People often quote Shakespeare’s lines from “Romeo and Juliet”: “What’s in a name? That which is called a rose/By any other name would smell as sweet.” But these are the words of Juliet, whose argument is that if Romeo was called by some other name, he would still be her Prince Charming. The point is that Romeo is from an enemy family and his name is linked to this problematic identity. Romeo offers to change his name at once and, since he cannot, both the hero and the heroine die in the end. So, Shakespeare actually suggests that names carry a burden; that they are connected with a certain identity. Plato’s “Cratylus” also suggests that words — noises made by our vocal organs — have no necessary connection with the meaning or essence of things. Thus, people called “brave” can be cowards and those called “beautiful” can be ugly, and so on. But while this is true for words of a language and also for names, if they are taken as descriptions of the qualities of an individual, it is not true for personal names because they are connected with identity.
If you want proof of this, consider what happened in 1947. As the legend goes, one man asked another his name and when he told it to him, he was stabbed to death. The first man could either be a Hindu or a Muslim or a Sikh and the second, too, from one of these communities. The name was enough to reveal one’s religion and that brought death. But why not take recent cases: in August 2012, Shias were made to get down from a bus in the Northern Areas and killed if there were many Shia components in their names. The same thing happened near Mastung. And this, despite the fact that Shias and Sunnis share many components of their names like Ali, Hassan, Hussain, Fatima and Zahra. In short, names are so important that a human being can lose his or her life only because of the wrong name in the wrong place. And religion or sect is not the only significant feature in this matter. If you belong to the wrong family or the wrong tribe or group, it is your name which can betray you and lead to an untimely death — as was true of poor Romeo.

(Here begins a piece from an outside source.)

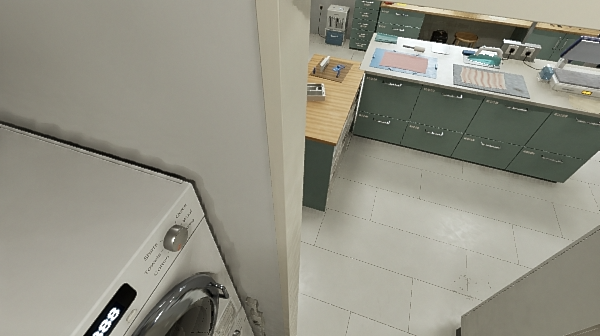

Seeing these connections, I decided to write an article on personal names and identity in Pakistan. The first thing I discovered was that this subject, onomastics, is not researched at all in the country. Richard Temple had written on Punjabi names but that was in 1883. And Anne Marie Schimmel had written to underline the fact that Pakistanis do not know Arabic and get the Islamic names all wrong (Nabi Baksh is theologically incorrect according to the stricter interpretations of Islam as she pointed out). However, as in all other fields, in the last few decades, there are hundreds of articles and even books on the names of the people of the whole world but nothing on Pakistan. This, I thought, was a gap I could fill. And I thought it would be easy. But it proved to be more difficult than I thought. First, names are not easy to find. NADRA guards names as if they were state secrets and the Election Commission of Pakistan does not have names in its Islamabad office. Even the gazette of matriculation is not easy to find since, I never received any document merely by requesting the authorities for it. In the time-honoured Pakistani tradition, I needed a sifarish (recommendation), patronage or favour by somebody who was well-connected. And, believe me, I also had to pay some people who had the data (they said it was fees for photocopying).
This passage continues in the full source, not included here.